Dive Brief:
- Intel was awarded up to $3 billion under the CHIPS and Science Act on Monday to manufacture leading-edge semiconductors for the Department of Defense.
- The award is Intel’s second under the CHIPS Act, and builds on previous projects between the Defense Department and the company to produce advanced chips.
- The announcement is separate from the $8.5 billion CHIPS funding Intel received in March to support semiconductor manufacturing at sites in Arizona, New Mexico, Ohio and Oregon.
Dive Insight:
The initiative, dubbed Secure Enclave, aims to boost the U.S.’s supply of microelectronics systems for national security use. The money will also promote the commercial readiness of Intel’s most advanced design and process technology, Intel 18A. The upcoming technology is on track for production in 2025, the release stated.
While the CHIPS Act funding program is administered by the Commerce Department, the Defense Department will execute the funding of the Secure Enclave award, according to a joint statement from the two agencies Monday.

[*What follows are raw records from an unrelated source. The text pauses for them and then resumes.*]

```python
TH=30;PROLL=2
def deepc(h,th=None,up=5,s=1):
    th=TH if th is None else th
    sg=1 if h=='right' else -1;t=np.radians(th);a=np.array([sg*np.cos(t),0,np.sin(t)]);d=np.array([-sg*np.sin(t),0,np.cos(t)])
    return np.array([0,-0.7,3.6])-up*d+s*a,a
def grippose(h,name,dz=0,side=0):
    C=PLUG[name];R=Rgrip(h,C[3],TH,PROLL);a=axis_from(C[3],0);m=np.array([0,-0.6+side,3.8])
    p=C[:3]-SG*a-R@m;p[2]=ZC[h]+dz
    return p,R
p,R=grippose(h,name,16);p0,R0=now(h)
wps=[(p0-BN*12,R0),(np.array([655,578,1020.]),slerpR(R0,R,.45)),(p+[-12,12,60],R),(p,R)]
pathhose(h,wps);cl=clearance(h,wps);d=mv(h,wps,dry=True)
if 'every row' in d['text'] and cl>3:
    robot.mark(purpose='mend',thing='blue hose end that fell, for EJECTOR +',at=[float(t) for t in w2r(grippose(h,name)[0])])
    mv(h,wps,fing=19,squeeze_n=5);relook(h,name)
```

The award strengthens Intel’s ongoing collaborations with the agency. In 2020, the chipmaker signed a deal allowing the U.S. government to access Intel’s semiconductor packaging capabilities at its Arizona and Oregon fabs. In April 2023, Intel delivered the first multi-chip package prototypes under the program to BAE Systems and the government.
Intel agreed in 2021 to produce custom and integrated circuits for critical DoD systems. Since then, the company has onboarded several defense customers to its commercial foundry, including Boeing, Northrop Grumman, Microsoft, IBM and Nvidia. The chip company was awarded phase three of the project in April and made progress in developing early defense industry base product prototypes, the release stated.
The award will also help toward the company’s expensive goal to bulk up its internal foundry business.
Intel’s revenue dropped 1% year over year in Q2, hitting $12.8 billion. In August, the chipmaker disclosed plans to lay off 15% of its workforce, roughly 15,000 jobs, by the end of 2025 in a bid to cut $10 billion in spending next year.